Tony Pace is President/CEO of MASB. He brings extensive experience from across the marketing spectrum, in roles of increasing responsibility at advertising agencies and as a marketing leader. At Young & Rubicam and McCann-Erickson, he led brands such as KFC, Coca-Cola and Capital One. In addition to his client leadership responsibilities, Tony oversaw both revenue generation and P/L responsibility as General Manager of McCann Southwest and co-founder of Momentum, IPG’s global experiential marketing firm. As CMO of Subway, he grew that brand to #2 in market share in the U.S. and #1 in locations worldwide. During his tenure, Subway’s brand value, as tracked by Millward Brown’s Brand Z assessment, rose from unranked to #40 (over $22 billion). Tony’s goal with MASB is to raise the profile and influence of the organization to the benefit of the marketing community. He earned his undergraduate degree at the University of Notre Dame and MBA in Finance from The Wharton School at the University of Pennsylvania

Karen Ebben, MASB Director, is President of Global Marketing Impact, LLC. An award-winning Fortune 100 Marketing and Advertising executive with 20+ years of global analytics, research & consumer insights experience, she is a consultant specializing in improving marketing effectiveness. Previously, she was Director of Global Advertising & Marketing Effectiveness for General Motors, where she accelerated improvements in marketing accountability. Her work has earned Cannes, AME, DMA and Effie recognition. Karen’s sponsorship experiences span negotiation, strategy, activation & measurement of Olympics, Golf, Fashion Week, Motorsports, Disney Test Track and other entertainment and cause related venues. She co-leads MASB’s Sponsorship Accountability Metrics (SAM) and Marketing Metric Catalog (MMC) initiatives.
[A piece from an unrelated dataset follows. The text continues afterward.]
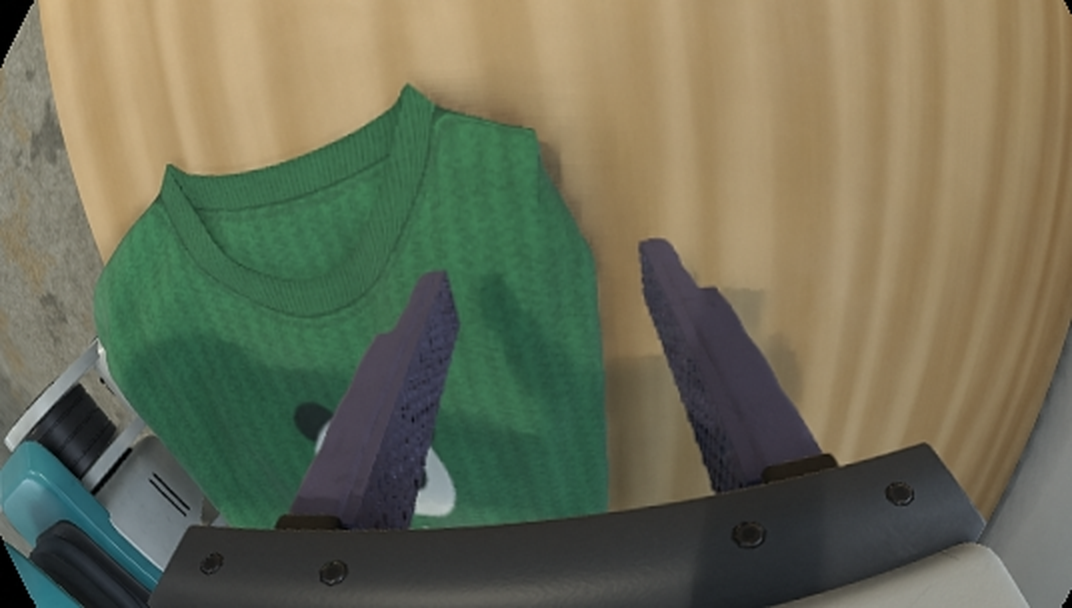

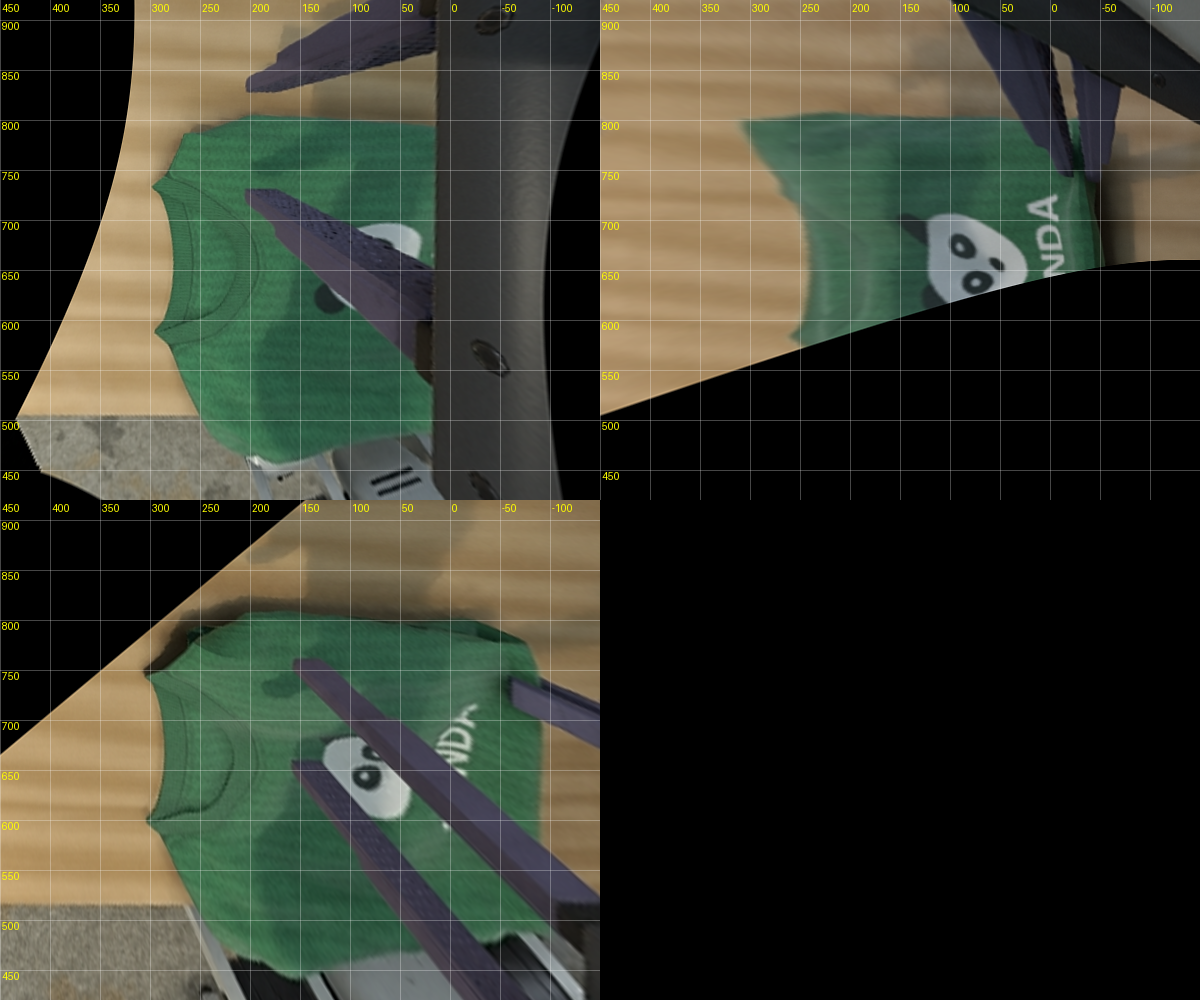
Henrik Christensen, MASB Advisor, is the former VP Global Insights, Foresight and Analytics at Molson Coors where he led a team that created enterprise-wide capabilities on advanced analytics, shopper and consumer insights. Key responsibilities included global insights partnerships, consumer/sales testing tools, marketing mix modeling and other advanced analytics. He stewarded Molson Coors’ global insights and analytics ambition and was a member of its enterprise growth team. He’s a member of MASB’s Sponsorship Accountability Metrics (SAM) team and drives best practices in sponsorship from inception of strategy to implementation of measurement protocols.